Et la réaction est toujours la même. On est scandalisé par les grands titres. Les parents serrent leurs enfants dans leurs bras un peu plus fort et ils remercient le ciel que ça ne leur soit pas arrivé à eux.

Les politiciens restent là, on offre nos condoléances et des beaux mots au lendemain des événements. On promet de faire mieux. On dit que plus jamais une telle haine ne restera impunie. Et ensuite, quand la tempête s’apaise et que le calme revient, on retourne à nos moutons. On revient à la petite politique, on essaie de voir comment utiliser cette rage – cette rage puissante – pour gagner quelques votes de plus. On choisit des boucs émissaires pour plaire à notre électorat. Avec un petit coup de coude et un clin d'œil de connivence, on légitime le mal.

Monsieur le Président, je prends la parole aujourd’hui pour braquer les projecteurs sur cette haine et sur notre refus de la dénoncer. En tant que dirigeants, en tant qu’êtres privilégiés qui ont le pouvoir et une tribune, nous avons le devoir d’agir. Cette responsabilité n’est pas négociable. On ne peut pas y renoncer lorsque c’est politiquement avantageux.

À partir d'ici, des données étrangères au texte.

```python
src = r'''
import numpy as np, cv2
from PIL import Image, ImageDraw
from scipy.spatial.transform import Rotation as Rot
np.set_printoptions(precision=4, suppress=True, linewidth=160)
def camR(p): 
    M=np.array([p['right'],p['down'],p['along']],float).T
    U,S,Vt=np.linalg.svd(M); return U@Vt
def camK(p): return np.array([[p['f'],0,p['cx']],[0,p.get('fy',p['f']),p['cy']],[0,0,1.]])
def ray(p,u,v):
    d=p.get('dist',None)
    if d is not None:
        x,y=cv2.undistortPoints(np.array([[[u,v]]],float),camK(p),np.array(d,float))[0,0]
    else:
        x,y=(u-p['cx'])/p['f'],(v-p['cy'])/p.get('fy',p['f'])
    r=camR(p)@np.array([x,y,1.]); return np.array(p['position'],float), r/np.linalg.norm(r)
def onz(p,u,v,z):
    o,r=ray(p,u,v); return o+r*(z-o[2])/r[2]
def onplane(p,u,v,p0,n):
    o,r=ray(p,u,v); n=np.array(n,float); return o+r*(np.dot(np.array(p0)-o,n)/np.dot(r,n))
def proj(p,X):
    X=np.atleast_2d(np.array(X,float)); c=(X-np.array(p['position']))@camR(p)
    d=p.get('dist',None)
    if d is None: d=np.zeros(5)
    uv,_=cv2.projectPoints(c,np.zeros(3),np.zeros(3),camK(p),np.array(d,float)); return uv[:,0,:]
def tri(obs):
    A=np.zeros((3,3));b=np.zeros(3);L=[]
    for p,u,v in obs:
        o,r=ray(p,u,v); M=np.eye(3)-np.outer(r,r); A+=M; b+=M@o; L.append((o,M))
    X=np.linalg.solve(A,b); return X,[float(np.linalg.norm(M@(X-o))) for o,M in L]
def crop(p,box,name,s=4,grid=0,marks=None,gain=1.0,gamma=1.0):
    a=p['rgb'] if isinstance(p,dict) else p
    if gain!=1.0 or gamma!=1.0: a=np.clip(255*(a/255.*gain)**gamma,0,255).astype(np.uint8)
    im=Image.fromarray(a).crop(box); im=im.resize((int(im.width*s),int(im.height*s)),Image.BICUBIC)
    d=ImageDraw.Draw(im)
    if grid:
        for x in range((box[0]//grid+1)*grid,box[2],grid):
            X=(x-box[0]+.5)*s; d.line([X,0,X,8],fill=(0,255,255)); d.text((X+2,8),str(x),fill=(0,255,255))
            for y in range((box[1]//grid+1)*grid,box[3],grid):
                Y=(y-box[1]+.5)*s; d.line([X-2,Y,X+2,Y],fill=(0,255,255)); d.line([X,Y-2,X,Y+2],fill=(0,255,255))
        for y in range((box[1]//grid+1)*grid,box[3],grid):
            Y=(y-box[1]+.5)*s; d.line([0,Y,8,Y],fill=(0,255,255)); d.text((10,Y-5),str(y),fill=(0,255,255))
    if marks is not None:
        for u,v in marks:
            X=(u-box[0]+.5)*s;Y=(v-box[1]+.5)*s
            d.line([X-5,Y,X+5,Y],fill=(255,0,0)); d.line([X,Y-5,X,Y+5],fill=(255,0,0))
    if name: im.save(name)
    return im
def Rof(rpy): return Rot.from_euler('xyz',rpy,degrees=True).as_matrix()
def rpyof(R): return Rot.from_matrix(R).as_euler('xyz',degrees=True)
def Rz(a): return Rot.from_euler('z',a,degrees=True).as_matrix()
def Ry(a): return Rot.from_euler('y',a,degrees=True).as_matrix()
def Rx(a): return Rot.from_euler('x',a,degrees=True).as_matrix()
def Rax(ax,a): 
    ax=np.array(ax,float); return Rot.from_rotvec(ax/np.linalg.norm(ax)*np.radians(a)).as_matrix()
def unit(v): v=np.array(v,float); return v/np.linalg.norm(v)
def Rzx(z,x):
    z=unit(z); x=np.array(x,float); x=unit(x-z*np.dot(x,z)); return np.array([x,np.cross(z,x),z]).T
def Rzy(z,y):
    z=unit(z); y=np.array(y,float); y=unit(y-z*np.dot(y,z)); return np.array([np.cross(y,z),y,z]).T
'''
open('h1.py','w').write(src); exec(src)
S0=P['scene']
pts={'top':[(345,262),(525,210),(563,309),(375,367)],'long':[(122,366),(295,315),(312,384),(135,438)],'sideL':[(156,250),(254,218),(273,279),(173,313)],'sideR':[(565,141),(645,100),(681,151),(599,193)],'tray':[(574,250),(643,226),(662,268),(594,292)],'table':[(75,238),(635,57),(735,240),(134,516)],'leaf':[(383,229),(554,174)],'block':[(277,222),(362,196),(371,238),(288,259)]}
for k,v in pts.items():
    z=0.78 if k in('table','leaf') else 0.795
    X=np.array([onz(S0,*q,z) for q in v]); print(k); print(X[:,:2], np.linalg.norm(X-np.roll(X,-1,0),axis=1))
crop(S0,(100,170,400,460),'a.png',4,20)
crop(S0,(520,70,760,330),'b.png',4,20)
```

Courtiser ces opinions est toujours le mauvais choix à faire. On doit éradiquer cette haine de nos partis, la combattre sur Internet, la dénoncer dans nos assemblées publiques, la repousser lorsqu’elle est à nos portes. Choisir le silence face à la haine, c’est d’être complice de la façon la plus lâche qui soit.

Monsieur le Président, d’une année à l’autre, d’une décennie à l’autre, on pleure la perte de ces innocents-ci dans ce pays-là, et on promet de faire mieux. Mais ensuite le cycle se répète. Les leaders décident que la haine est un sentiment qu’ils peuvent exploiter. Que la colère insatiable les aidera à accéder au pouvoir. En tant que société, en tant que communauté mondiale et êtres humains, est-ce qu’on n’a vraiment rien appris?

Pour être honnête, je suis tanné de tout ça. Je suis tanné d’envoyer « nos pensées et nos prières ». Et si moi je suis tanné, je peux à peine imaginer comment doivent se sentir ceux et celles qui sont touchés par la violence à chaque jour.

Le monde entier en a ras-le-bol des carnages. Tout le monde tente de consoler ses amis et ses voisins quand la tragédie s’abat sur leur communauté et tout le monde est fâché contre des leaders qui sont incapables de prendre clairement position. Les citoyens participent à des vigiles et nous implorent d’agir, et nous, on n’en fait pas assez. Nos communautés montrent un exemple que nos leaders sont incapables de suivre. Après des tragédies comme celle-là, les politiciens disent souvent que ce n’est pas le temps de faire de la politique. Qu’on devrait plutôt vivre notre deuil et appuyer les communautés touchées.

Je pense que c’est du grand n’importe quoi. En fait, c’est le moment idéal pour parler de politique. Parce que la meilleure façon d’aider les gens, c’est de reconnaître qu’on a un problème et de se mettre au travail pour trouver des vraies solutions.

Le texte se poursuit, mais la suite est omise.